Horatio Walker (1858-1938)

Horatio Walker, Labour aux premières lueurs du jour, 1900
Huile sur toile, 153 x 193,9 cm
Musée national des beaux-arts du Québec, Québec
L’œuvre d’Horatio Walker glorifie la tradition paysanne canadienne-française à une époque où le monde change irrémédiablement. Le gouvernement libéral de Louis-Alexandre Taschereau soutient l’artiste par l’acquisition de ses tableaux pour le nouveau Musée de la province de Québec (aujourd’hui le Musée national des beaux-arts du Québec, MNBAQ), inauguré en 1933. Parmi ceux-ci, Labour aux premières lueurs du jour, considéré comme le chef-d’œuvre de Walker et exposé à New York peu après sa réalisation, est acquis en 1929. Le geste affirmé du paysan qui se découpe dans la lumière naissante de l’aube, l’effort des bêtes et le format imposant contribuent à l’effet spectaculaire de cette œuvre héritière de la tradition réaliste française.
Walker est né à Listowel, dans le Haut-Canada, en 1858. Après des débuts de carrière qui l’amènent de Toronto, en 1873, à New York, en 1876, il établit son atelier à Québec, en 1883, à l’hôtel Clarendon dans la Haute-Ville, puis s’installe la même année à l’île d’Orléans, qui deviendra son domaine artistique et qu’il surnomme « le temple sacré des muses ». Il y fait l’acquisition d’une demeure en 1888, dans la paroisse de Sainte-Pétronille, à la pointe ouest de l’île, où il décide de s’établir pour de bon en 1909, après avoir fait construire un atelier attenant à sa résidence.


« Ontarien d’origine, Horatio Walker a connu le prestige et la notoriété aux États-Unis – plus qu’aucun autre peintre canadien de sa génération –, et ce, avec des œuvres célébrant le terroir de sa province d’adoption [le Québec] ». Au sommet de sa gloire aux États-Unis et en Europe, celui qu’on surnomme le « Millet d’Amérique », d’après le peintre français Jean-François Millet (1814-1875), est le digne successeur des paysagistes de Barbizon et de l’école de la Haye.

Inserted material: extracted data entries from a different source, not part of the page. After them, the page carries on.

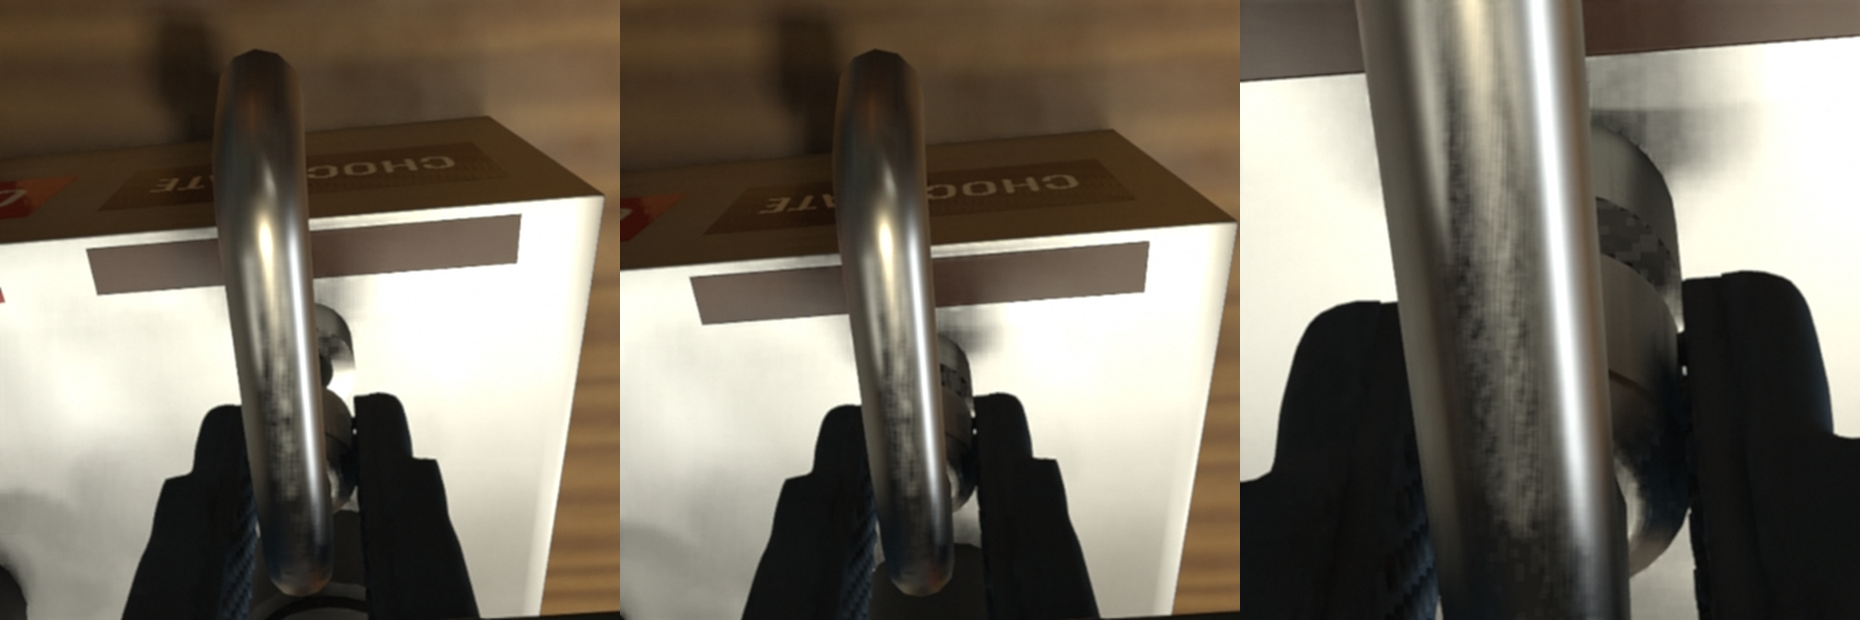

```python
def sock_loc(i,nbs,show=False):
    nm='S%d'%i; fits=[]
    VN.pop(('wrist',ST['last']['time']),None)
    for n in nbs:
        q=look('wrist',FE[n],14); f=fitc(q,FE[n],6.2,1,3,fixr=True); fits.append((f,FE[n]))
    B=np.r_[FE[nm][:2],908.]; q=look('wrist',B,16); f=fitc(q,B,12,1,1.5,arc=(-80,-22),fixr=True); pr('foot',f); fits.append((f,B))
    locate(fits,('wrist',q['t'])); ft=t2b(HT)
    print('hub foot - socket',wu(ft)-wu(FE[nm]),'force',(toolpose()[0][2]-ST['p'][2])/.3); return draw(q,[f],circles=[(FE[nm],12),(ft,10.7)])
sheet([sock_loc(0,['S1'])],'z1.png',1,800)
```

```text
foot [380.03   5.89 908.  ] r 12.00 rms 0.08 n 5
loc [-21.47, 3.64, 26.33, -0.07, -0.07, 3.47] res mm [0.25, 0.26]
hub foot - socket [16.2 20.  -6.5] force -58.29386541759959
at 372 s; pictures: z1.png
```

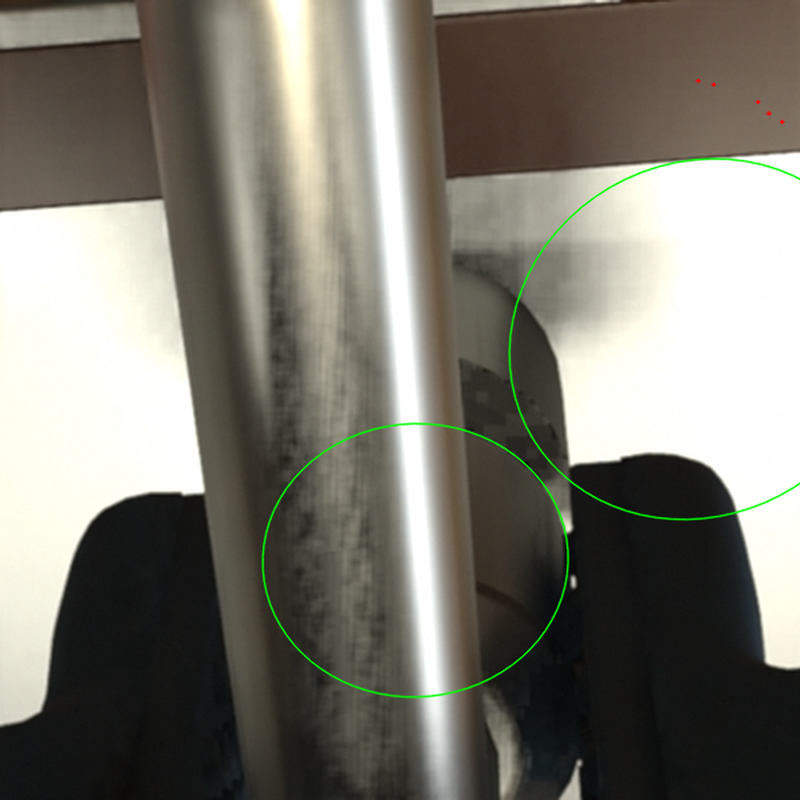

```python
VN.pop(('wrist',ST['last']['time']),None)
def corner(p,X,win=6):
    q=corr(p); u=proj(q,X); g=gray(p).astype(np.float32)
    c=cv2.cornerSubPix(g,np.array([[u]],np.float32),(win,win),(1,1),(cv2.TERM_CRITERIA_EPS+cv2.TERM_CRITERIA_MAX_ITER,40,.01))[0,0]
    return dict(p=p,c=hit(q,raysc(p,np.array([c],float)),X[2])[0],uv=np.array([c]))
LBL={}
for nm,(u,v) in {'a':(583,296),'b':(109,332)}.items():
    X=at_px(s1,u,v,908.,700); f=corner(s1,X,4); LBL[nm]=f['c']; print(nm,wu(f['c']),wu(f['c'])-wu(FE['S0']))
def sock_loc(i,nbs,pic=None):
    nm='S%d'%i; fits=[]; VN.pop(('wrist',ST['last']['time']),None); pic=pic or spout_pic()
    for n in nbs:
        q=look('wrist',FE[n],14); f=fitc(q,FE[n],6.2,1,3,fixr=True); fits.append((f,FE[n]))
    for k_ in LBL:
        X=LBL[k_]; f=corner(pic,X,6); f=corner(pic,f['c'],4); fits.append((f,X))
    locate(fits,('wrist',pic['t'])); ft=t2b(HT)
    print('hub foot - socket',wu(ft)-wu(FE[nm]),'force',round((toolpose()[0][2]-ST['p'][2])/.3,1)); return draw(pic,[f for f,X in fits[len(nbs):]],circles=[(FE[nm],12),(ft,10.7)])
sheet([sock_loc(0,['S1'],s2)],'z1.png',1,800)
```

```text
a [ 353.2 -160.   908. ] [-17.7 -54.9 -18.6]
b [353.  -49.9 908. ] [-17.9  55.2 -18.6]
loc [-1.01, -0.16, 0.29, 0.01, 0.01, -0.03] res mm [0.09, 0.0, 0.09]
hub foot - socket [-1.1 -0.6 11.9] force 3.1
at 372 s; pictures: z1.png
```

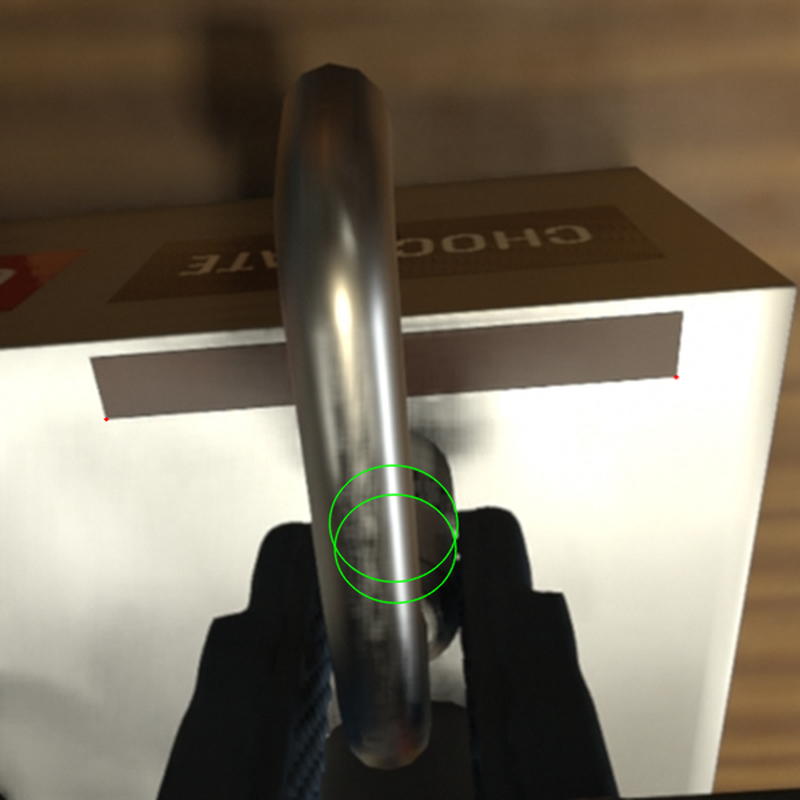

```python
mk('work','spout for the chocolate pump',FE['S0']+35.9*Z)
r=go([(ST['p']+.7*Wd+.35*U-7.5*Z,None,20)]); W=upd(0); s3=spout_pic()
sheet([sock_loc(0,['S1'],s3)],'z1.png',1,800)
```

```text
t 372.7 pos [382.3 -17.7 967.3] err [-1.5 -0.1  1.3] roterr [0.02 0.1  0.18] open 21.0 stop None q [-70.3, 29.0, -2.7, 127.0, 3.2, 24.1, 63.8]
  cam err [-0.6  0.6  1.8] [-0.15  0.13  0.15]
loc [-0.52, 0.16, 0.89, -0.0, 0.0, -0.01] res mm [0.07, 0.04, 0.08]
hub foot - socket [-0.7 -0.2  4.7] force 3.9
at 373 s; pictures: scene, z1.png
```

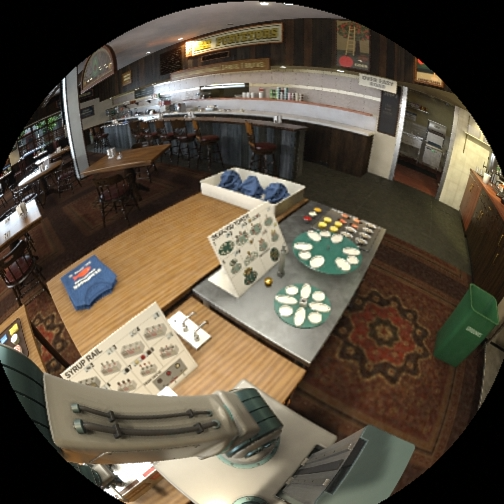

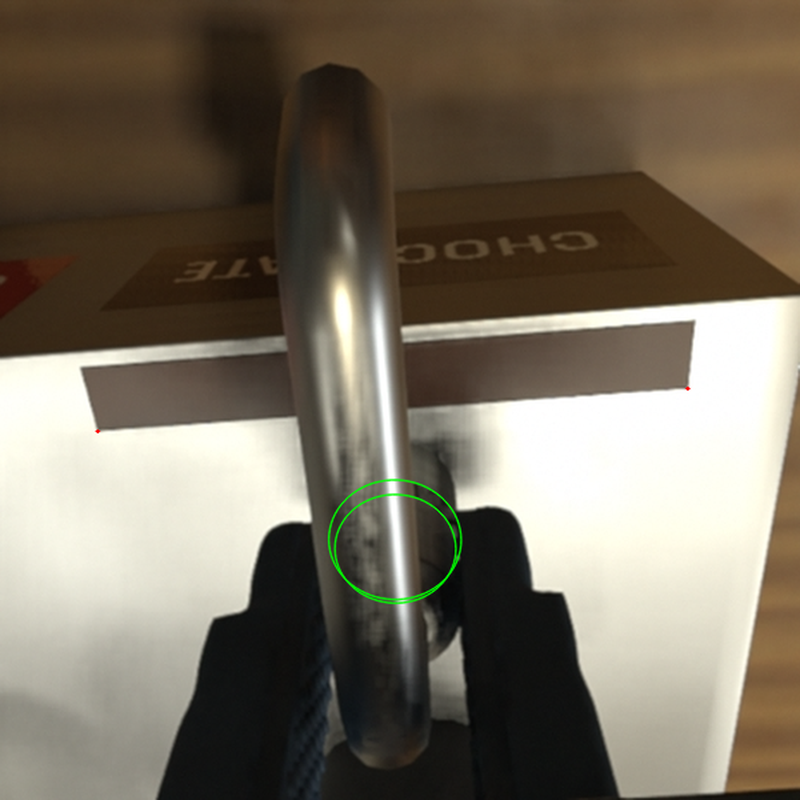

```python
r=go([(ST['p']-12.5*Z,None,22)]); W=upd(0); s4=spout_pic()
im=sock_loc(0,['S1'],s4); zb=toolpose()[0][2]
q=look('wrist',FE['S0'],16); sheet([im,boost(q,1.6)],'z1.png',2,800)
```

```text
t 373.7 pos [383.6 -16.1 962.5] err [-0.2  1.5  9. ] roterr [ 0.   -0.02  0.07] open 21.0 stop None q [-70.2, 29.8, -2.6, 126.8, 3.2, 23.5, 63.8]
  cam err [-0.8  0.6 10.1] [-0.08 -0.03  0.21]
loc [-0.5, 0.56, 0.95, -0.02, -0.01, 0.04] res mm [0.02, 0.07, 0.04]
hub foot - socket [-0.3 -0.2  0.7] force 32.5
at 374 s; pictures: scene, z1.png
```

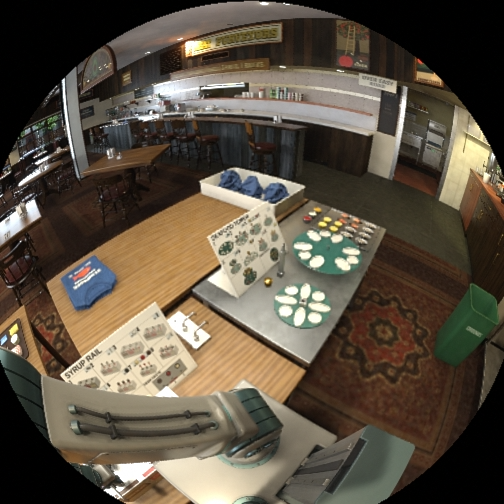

Ses influences artistiques s’incarnent dans la peinture de J. M. W. Turner (1775-1851), Jean-Baptiste-Camille Corot (1796-1875) et Théodore Rousseau (1812-1867), sans compter Millet bien sûr, dont il étudie soigneusement les scènes paysannes, comme Le semeur, 1850, auquel il répond avec une œuvre comme La traite du matin, 1925.
Excellent dessinateur, maîtrisant plusieurs techniques en dessin (fusain et encre) et en peinture (aquarelle et huile), et pourvu d’un mince curriculum d’études en photographie auprès de John Arthur Fraser (1838-1898) et William Notman (1826-1891) à Toronto, Walker se taille une place enviable auprès des fervents admirateurs de l’art pastoral en vogue en Amérique du Nord entre 1880 et 1930. Son succès est confirmé par son admission dans diverses associations et par l’acquisition de ses œuvres par des musées : en 1911, le Musée des beaux-arts du Canada fait l’acquisition de Bœufs à l’abreuvoir, 1899, et le Metropolitan Museum de New York, du Laboureur à la herse, v.1890-1895.
Peu après la création de l’École des beaux-arts de Québec, en 1922, les élèves les plus méritant·es sont invité·es en fin d’année scolaire à rencontrer le vieux maître dans son domaine de l’île d’Orléans. Sa gloire pâlit après sa mort cependant et son héritage tombe dans l’oubli au cours de la Révolution tranquille, dans les années 1960, jusqu’à ce que le MNBAQ lui assure une renommée posthume en lui consacrant une exposition rétrospective en 1986.